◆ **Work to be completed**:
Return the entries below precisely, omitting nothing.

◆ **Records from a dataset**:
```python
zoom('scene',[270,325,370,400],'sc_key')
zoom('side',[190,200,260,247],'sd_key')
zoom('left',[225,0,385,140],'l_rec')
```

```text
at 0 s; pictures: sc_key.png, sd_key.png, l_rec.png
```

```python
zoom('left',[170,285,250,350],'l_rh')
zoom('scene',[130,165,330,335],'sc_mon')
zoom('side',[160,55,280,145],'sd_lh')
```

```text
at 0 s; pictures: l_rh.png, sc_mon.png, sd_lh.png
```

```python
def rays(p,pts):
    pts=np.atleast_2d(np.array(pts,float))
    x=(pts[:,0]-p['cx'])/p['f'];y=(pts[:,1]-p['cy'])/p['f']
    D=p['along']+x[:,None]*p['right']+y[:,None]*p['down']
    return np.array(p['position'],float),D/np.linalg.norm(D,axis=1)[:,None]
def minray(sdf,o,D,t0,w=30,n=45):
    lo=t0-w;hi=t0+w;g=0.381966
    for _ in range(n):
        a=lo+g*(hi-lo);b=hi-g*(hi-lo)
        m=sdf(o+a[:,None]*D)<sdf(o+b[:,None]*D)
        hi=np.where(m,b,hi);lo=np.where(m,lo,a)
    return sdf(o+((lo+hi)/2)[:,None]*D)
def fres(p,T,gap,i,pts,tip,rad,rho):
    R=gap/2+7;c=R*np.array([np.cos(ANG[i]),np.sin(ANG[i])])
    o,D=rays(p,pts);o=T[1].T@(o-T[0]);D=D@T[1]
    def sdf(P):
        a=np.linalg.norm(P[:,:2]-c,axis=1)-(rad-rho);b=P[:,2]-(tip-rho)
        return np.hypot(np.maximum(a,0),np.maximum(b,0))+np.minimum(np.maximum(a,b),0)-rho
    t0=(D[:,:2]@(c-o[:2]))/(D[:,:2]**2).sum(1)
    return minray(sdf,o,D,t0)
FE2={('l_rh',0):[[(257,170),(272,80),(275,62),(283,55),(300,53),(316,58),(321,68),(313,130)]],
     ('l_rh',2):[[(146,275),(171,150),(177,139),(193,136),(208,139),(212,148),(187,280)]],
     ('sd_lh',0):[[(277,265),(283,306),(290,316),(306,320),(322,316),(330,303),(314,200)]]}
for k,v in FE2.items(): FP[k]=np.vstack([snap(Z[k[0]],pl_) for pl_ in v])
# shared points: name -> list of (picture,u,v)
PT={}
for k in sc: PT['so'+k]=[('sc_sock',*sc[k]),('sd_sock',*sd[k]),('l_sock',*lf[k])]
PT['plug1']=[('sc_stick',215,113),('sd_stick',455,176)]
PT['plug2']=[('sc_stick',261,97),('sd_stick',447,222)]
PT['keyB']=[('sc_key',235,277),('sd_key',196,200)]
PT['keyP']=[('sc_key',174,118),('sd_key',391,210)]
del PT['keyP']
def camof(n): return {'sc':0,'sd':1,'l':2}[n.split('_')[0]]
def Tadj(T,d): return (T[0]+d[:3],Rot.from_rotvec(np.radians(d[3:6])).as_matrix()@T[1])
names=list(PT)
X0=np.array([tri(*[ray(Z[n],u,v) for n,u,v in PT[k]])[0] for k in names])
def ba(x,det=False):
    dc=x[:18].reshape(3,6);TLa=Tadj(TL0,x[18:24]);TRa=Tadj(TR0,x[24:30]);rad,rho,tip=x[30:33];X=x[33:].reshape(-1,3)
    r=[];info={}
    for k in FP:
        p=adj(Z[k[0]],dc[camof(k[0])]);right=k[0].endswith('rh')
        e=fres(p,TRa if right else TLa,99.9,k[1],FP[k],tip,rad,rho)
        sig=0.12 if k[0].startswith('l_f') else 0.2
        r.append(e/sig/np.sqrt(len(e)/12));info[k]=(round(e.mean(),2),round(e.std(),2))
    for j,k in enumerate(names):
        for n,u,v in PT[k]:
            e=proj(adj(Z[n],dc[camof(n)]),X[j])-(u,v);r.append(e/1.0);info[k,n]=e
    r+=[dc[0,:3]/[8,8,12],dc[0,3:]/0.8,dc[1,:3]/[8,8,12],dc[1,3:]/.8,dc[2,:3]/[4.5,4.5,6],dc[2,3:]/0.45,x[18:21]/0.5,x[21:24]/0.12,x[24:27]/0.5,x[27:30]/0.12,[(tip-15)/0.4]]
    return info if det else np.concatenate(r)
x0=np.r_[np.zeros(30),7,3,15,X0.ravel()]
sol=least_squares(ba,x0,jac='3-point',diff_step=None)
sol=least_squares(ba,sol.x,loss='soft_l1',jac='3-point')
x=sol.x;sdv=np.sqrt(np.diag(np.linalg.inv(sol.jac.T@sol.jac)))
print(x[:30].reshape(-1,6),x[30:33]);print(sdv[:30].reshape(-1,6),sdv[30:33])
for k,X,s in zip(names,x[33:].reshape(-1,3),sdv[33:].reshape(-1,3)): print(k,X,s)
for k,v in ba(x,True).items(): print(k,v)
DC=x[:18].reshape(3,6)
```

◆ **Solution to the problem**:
```python
zoom('scene',[270,325,370,400],'sc_key')
zoom('side',[190,200,260,247],'sd_key')
zoom('left',[225,0,385,140],'l_rec')
```

```text
at 0 s; pictures: sc_key.png, sd_key.png, l_rec.png
```

```python
zoom('left',[170,285,250,350],'l_rh')
zoom('scene',[130,165,330,335],'sc_mon')
zoom('side',[160,55,280,145],'sd_lh')
```

```text
at 0 s; pictures: l_rh.png, sc_mon.png, sd_lh.png
```

```python
def rays(p,pts):
    pts=np.atleast_2d(np.array(pts,float))
    x=(pts[:,0]-p['cx'])/p['f'];y=(pts[:,1]-p['cy'])/p['f']
    D=p['along']+x[:,None]*p['right']+y[:,None]*p['down']
    return np.array(p['position'],float),D/np.linalg.norm(D,axis=1)[:,None]
def minray(sdf,o,D,t0,w=30,n=45):
    lo=t0-w;hi=t0+w;g=0.381966
    for _ in range(n):
        a=lo+g*(hi-lo);b=hi-g*(hi-lo)
        m=sdf(o+a[:,None]*D)<sdf(o+b[:,None]*D)
        hi=np.where(m,b,hi);lo=np.where(m,lo,a)
    return sdf(o+((lo+hi)/2)[:,None]*D)
def fres(p,T,gap,i,pts,tip,rad,rho):
    R=gap/2+7;c=R*np.array([np.cos(ANG[i]),np.sin(ANG[i])])
    o,D=rays(p,pts);o=T[1].T@(o-T[0]);D=D@T[1]
    def sdf(P):
        a=np.linalg.norm(P[:,:2]-c,axis=1)-(rad-rho);b=P[:,2]-(tip-rho)
        return np.hypot(np.maximum(a,0),np.maximum(b,0))+np.minimum(np.maximum(a,b),0)-rho
    t0=(D[:,:2]@(c-o[:2]))/(D[:,:2]**2).sum(1)
    return minray(sdf,o,D,t0)
FE2={('l_rh',0):[[(257,170),(272,80),(275,62),(283,55),(300,53),(316,58),(321,68),(313,130)]],
     ('l_rh',2):[[(146,275),(171,150),(177,139),(193,136),(208,139),(212,148),(187,280)]],
     ('sd_lh',0):[[(277,265),(283,306),(290,316),(306,320),(322,316),(330,303),(314,200)]]}
for k,v in FE2.items(): FP[k]=np.vstack([snap(Z[k[0]],pl_) for pl_ in v])
# shared points: name -> list of (picture,u,v)
PT={}
for k in sc: PT['so'+k]=[('sc_sock',*sc[k]),('sd_sock',*sd[k]),('l_sock',*lf[k])]
PT['plug1']=[('sc_stick',215,113),('sd_stick',455,176)]
PT['plug2']=[('sc_stick',261,97),('sd_stick',447,222)]
PT['keyB']=[('sc_key',235,277),('sd_key',196,200)]
PT['keyP']=[('sc_key',174,118),('sd_key',391,210)]
del PT['keyP']
def camof(n): return {'sc':0,'sd':1,'l':2}[n.split('_')[0]]
def Tadj(T,d): return (T[0]+d[:3],Rot.from_rotvec(np.radians(d[3:6])).as_matrix()@T[1])
names=list(PT)
X0=np.array([tri(*[ray(Z[n],u,v) for n,u,v in PT[k]])[0] for k in names])
def ba(x,det=False):
    dc=x[:18].reshape(3,6);TLa=Tadj(TL0,x[18:24]);TRa=Tadj(TR0,x[24:30]);rad,rho,tip=x[30:33];X=x[33:].reshape(-1,3)
    r=[];info={}
    for k in FP:
        p=adj(Z[k[0]],dc[camof(k[0])]);right=k[0].endswith('rh')
        e=fres(p,TRa if right else TLa,99.9,k[1],FP[k],tip,rad,rho)
        sig=0.12 if k[0].startswith('l_f') else 0.2
        r.append(e/sig/np.sqrt(len(e)/12));info[k]=(round(e.mean(),2),round(e.std(),2))
    for j,k in enumerate(names):
        for n,u,v in PT[k]:
            e=proj(adj(Z[n],dc[camof(n)]),X[j])-(u,v);r.append(e/1.0);info[k,n]=e
    r+=[dc[0,:3]/[8,8,12],dc[0,3:]/0.8,dc[1,:3]/[8,8,12],dc[1,3:]/.8,dc[2,:3]/[4.5,4.5,6],dc[2,3:]/0.45,x[18:21]/0.5,x[21:24]/0.12,x[24:27]/0.5,x[27:30]/0.12,[(tip-15)/0.4]]
    return info if det else np.concatenate(r)
x0=np.r_[np.zeros(30),7,3,15,X0.ravel()]
sol=least_squares(ba,x0,jac='3-point',diff_step=None)
sol=least_squares(ba,sol.x,loss='soft_l1',jac='3-point')
x=sol.x;sdv=np.sqrt(np.diag(np.linalg.inv(sol.jac.T@sol.jac)))
print(x[:30].reshape(-1,6),x[30:33]);print(sdv[:30].reshape(-1,6),sdv[30:33])
for k,X,s in zip(names,x[33:].reshape(-1,3),sdv[33:].reshape(-1,3)): print(k,X,s)
for k,v in ba(x,True).items(): print(k,v)
DC=x[:18].reshape(3,6)
```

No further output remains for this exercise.